Mas não hoje. Não agora. Agora espero Carol voltar do novo trabalho em um restaurante aqui do lado de casa, o mesmo onde trabalhei mês passado, e quero ficar com ela. Não nos vimos o dia inteiro, trabalhando em horários diferentes. Então, os presenteio com o verdadeiro "conto bizarro" que Carol testemunhou e me contou enquanto eu registrava a história no word, depois de vinhos e cervejas no The Shire, a melhor noite de segunda-feira que já vi na vida. Assunto para outro post, aquele sobre West End. Fiquem agora com:
Os corvos íntimos
Uma sacola de mercado em cada mão. Leite, ovos, ameixas secas, pão, broto de alfafa, morango, café com irish cream e gergelim. Resolvi, ao contrário do costume, entrar em casa pelos fundos. Passava pela lavanderia pra ver se a roupa que havia colocado na máquina estava pronta para estender no varal quando ouvi música vinda da janela do vizinho ex-punk atual consumidor de metadona subsidiada pelo governo australiano e jardineiro não-oficial do nosso condomínio, o amigável Terry.Olhei para cima instintivamente, buscando aquele som, e aí passei a presenciar a maior bizarrice aviária da minha vida. A galera aqui não tem o costume de grampear a roupa no varal. Na verdade, normalmente esquecem ela ali, por uns dias, sob sol, lua e chuva. Aí caem cuecas, toalhas, etc na grama.

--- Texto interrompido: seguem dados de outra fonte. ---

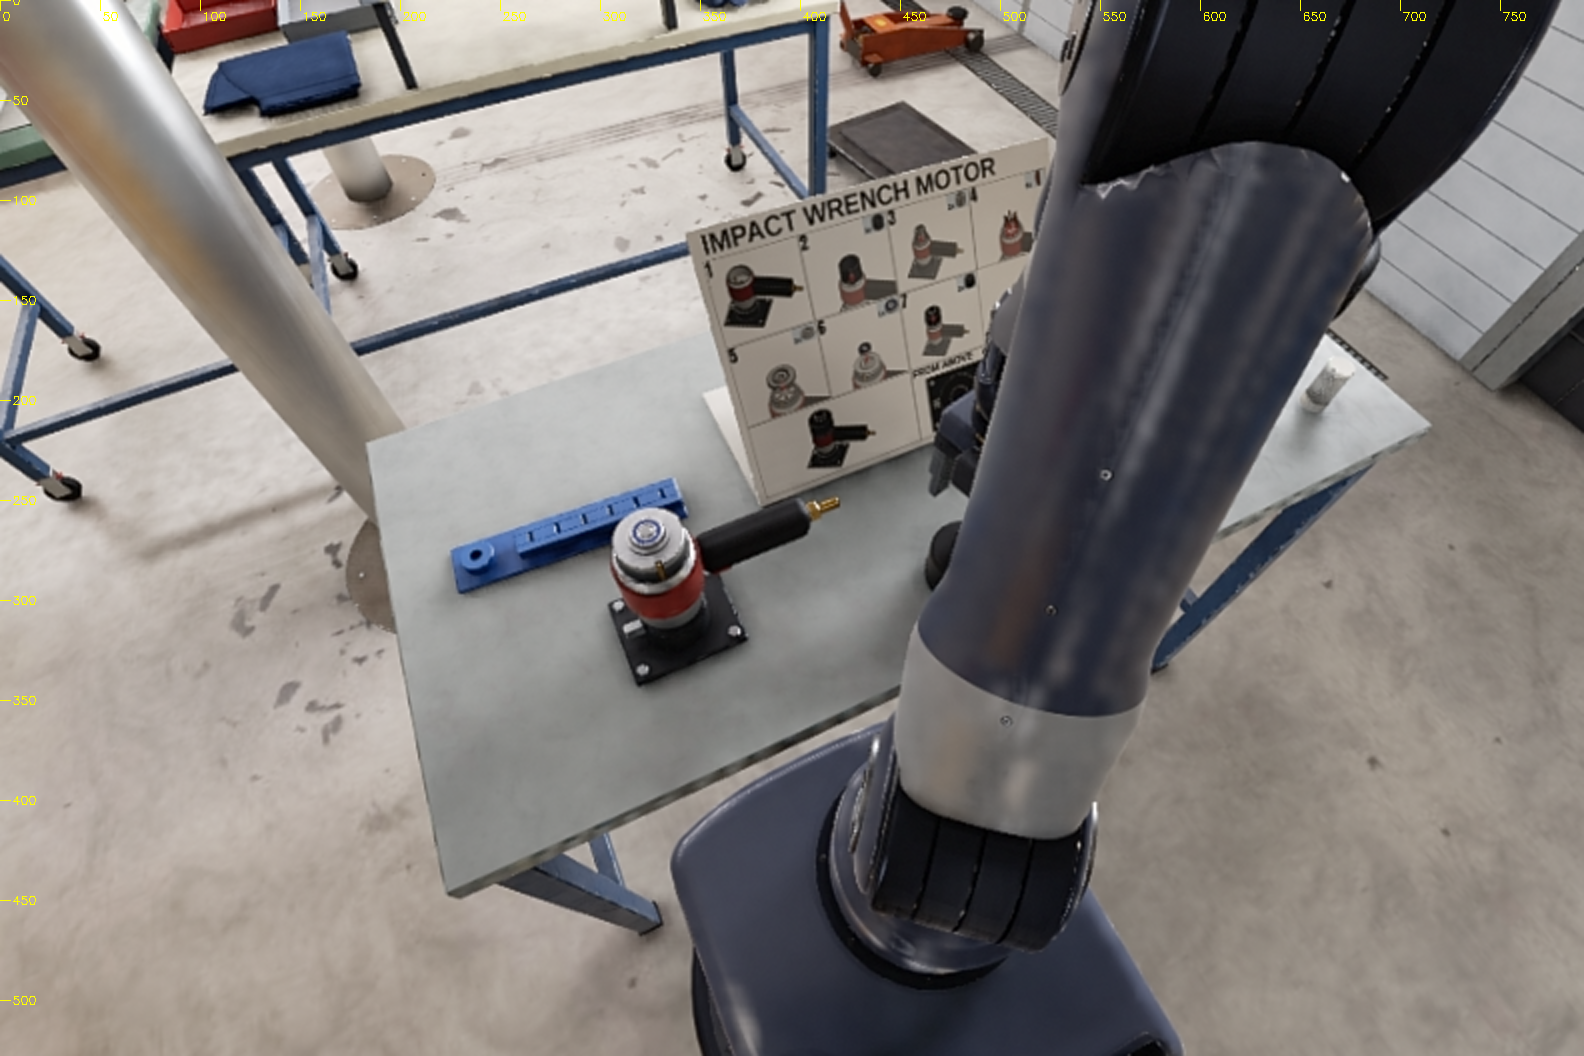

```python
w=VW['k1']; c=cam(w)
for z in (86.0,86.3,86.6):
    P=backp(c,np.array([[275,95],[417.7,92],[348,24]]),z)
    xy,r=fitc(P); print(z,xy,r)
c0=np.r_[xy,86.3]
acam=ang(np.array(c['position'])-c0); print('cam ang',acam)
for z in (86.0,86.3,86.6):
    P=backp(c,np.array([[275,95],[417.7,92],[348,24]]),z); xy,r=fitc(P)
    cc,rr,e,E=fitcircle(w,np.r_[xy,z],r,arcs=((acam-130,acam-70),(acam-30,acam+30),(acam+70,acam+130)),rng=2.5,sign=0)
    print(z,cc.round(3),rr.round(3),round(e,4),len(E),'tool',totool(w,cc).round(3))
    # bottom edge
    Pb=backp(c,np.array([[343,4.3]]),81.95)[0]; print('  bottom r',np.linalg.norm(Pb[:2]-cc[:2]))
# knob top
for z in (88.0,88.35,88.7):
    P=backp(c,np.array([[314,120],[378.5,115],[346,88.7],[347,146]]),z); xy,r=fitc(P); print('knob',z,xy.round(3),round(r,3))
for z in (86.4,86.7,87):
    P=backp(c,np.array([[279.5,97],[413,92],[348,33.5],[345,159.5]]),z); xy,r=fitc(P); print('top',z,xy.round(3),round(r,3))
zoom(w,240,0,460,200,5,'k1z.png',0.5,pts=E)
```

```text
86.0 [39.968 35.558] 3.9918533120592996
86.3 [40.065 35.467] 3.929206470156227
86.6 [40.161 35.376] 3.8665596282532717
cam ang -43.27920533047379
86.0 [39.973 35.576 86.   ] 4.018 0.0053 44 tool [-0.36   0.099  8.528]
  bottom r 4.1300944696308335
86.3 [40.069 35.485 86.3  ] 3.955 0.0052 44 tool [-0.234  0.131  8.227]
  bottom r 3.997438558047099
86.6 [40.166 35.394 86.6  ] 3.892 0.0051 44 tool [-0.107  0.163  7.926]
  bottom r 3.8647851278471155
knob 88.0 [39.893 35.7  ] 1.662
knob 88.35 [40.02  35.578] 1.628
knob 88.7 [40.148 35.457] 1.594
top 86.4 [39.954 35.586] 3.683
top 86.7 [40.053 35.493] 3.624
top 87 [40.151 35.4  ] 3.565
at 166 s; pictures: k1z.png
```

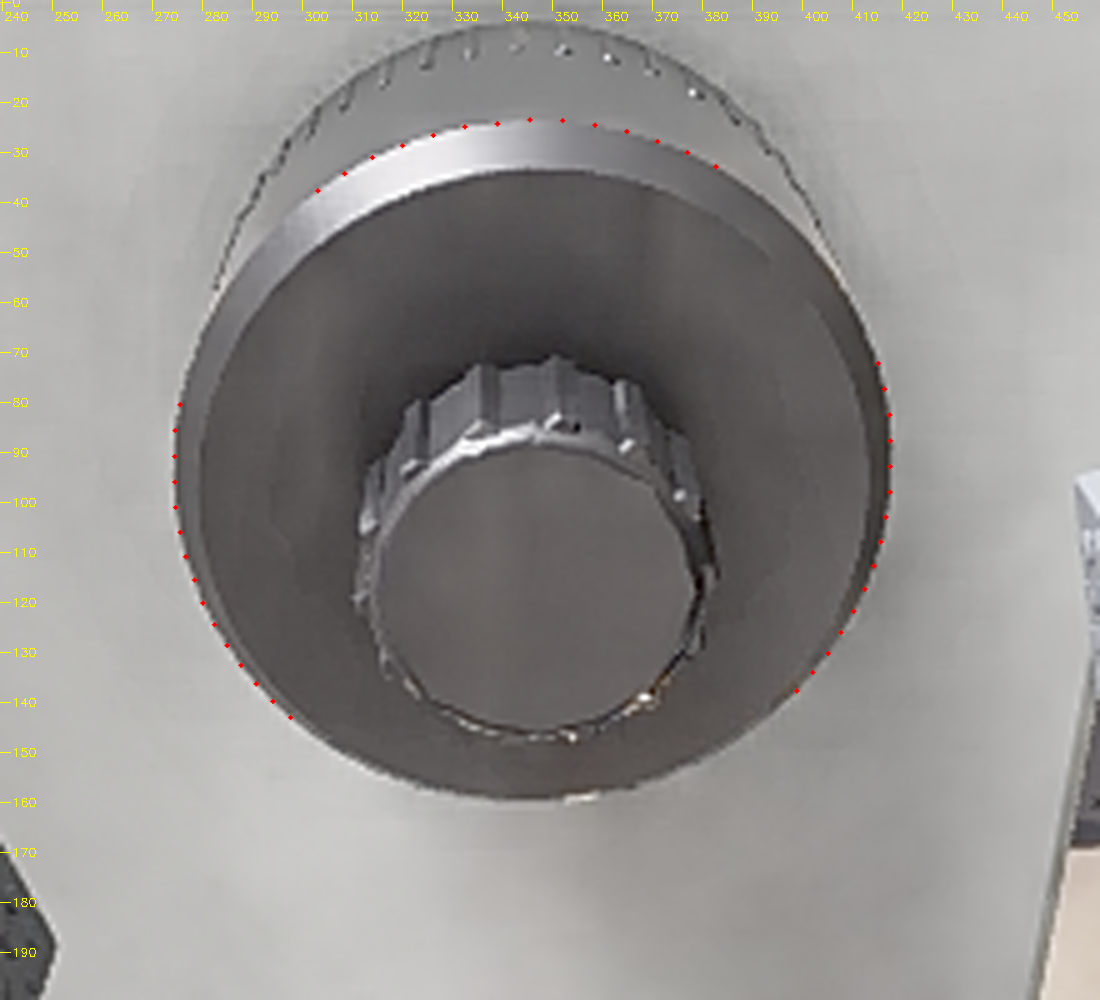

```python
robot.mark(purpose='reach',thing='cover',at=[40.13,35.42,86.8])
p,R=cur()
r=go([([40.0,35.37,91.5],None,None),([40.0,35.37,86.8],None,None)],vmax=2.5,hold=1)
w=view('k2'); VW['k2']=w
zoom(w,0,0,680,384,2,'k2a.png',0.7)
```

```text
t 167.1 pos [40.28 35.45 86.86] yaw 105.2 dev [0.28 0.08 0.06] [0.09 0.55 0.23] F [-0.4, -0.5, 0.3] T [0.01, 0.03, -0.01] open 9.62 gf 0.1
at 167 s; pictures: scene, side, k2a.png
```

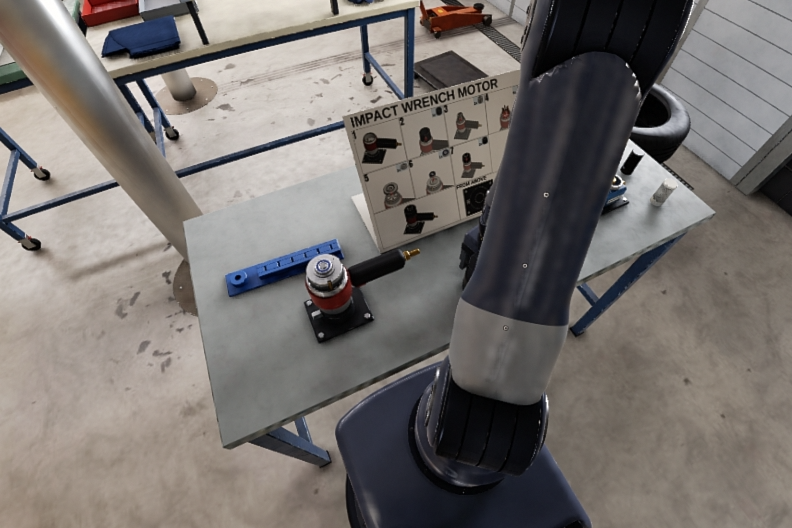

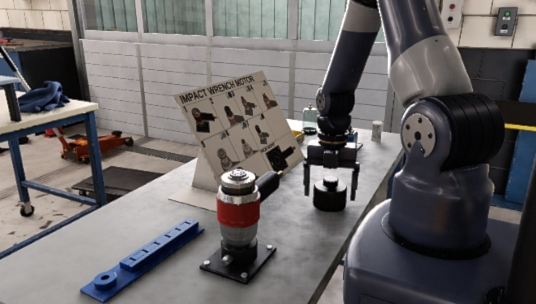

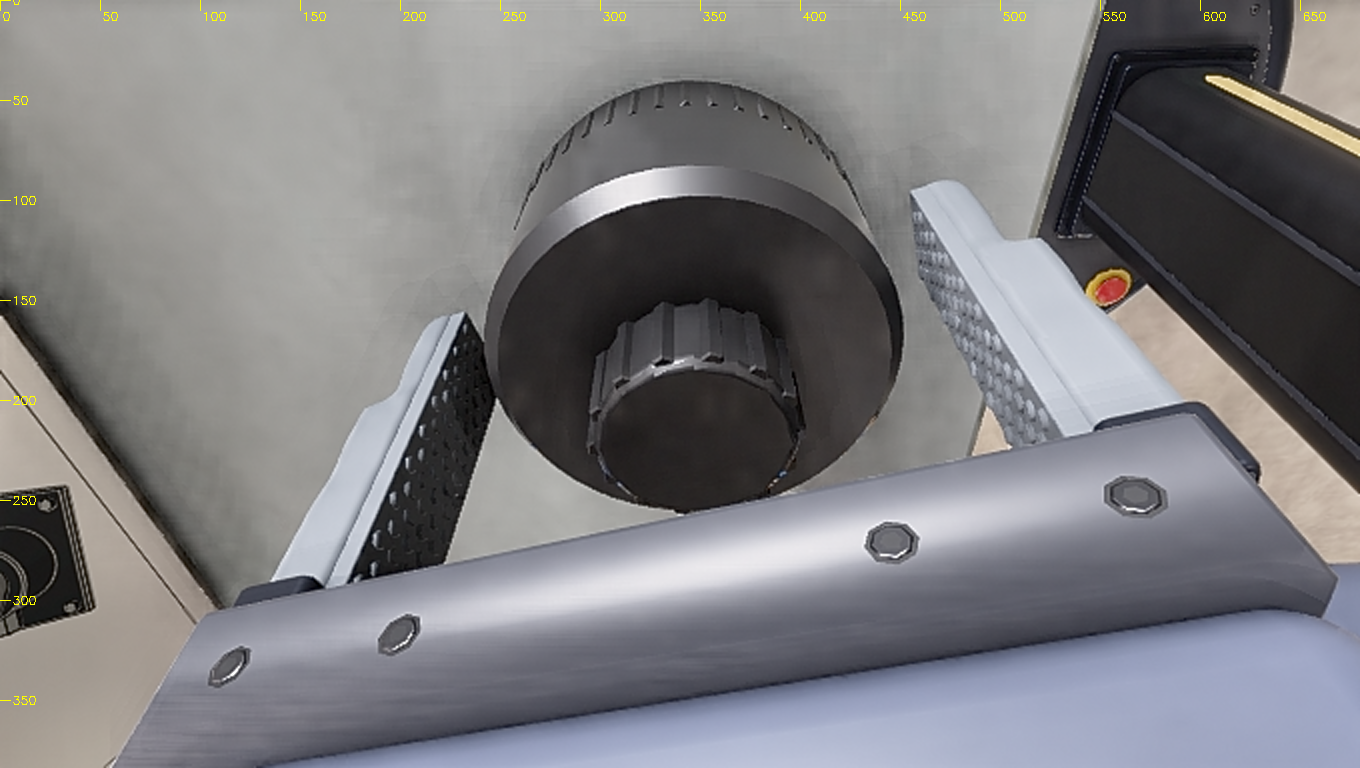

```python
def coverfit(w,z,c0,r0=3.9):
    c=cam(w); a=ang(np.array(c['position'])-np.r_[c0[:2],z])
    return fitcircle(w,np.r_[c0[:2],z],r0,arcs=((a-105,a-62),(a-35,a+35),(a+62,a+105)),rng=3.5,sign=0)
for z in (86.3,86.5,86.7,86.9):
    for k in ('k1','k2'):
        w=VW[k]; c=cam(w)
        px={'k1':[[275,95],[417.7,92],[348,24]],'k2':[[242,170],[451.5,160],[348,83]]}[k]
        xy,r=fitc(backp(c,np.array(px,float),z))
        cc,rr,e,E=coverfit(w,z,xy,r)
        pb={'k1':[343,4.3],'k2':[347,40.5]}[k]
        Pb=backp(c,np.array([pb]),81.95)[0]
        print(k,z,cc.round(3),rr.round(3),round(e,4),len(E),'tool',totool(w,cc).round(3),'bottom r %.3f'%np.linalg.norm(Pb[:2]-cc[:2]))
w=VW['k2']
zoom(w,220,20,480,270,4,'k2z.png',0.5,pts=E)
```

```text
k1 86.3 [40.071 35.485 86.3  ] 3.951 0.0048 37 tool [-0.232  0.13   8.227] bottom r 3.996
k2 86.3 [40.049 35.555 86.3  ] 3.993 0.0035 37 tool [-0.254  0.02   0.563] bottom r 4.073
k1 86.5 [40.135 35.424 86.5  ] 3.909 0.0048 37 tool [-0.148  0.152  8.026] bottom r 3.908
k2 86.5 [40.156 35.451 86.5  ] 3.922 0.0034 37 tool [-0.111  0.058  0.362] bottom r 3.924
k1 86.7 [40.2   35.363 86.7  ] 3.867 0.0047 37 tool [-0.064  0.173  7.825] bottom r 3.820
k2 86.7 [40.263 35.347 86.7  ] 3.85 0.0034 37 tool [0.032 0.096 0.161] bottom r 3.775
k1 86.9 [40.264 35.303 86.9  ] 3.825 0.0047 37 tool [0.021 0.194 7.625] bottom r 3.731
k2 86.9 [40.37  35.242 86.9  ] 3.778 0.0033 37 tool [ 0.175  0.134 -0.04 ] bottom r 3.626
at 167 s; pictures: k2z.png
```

Pois foi quando dois malditos corvos – desculpe, Rudi, mas são os mais infernais pássaros “urbanos” que já tive o prazer de conviver, os malditos Australian Crows – desceram das cordas do varal para o chão, onde cataram, um uma meia preta, o outro uma calcinha cor-de-rosa, para saírem voando, levando ao bico aquelas peças íntimas de alguma australiana desleixada.
A pessoa provavelmente foi dormir delirando no porquê de alguém ter-lhe roubado uma meia (não o par) e uma calcinha. Será que é macumba? Será que foram aqueles vizinhos indianos? Ou o punk doidão? Ou Donald, o anão? Ah, meu Deus!
Bem, minha roupa eu grampeei com todo cuidado...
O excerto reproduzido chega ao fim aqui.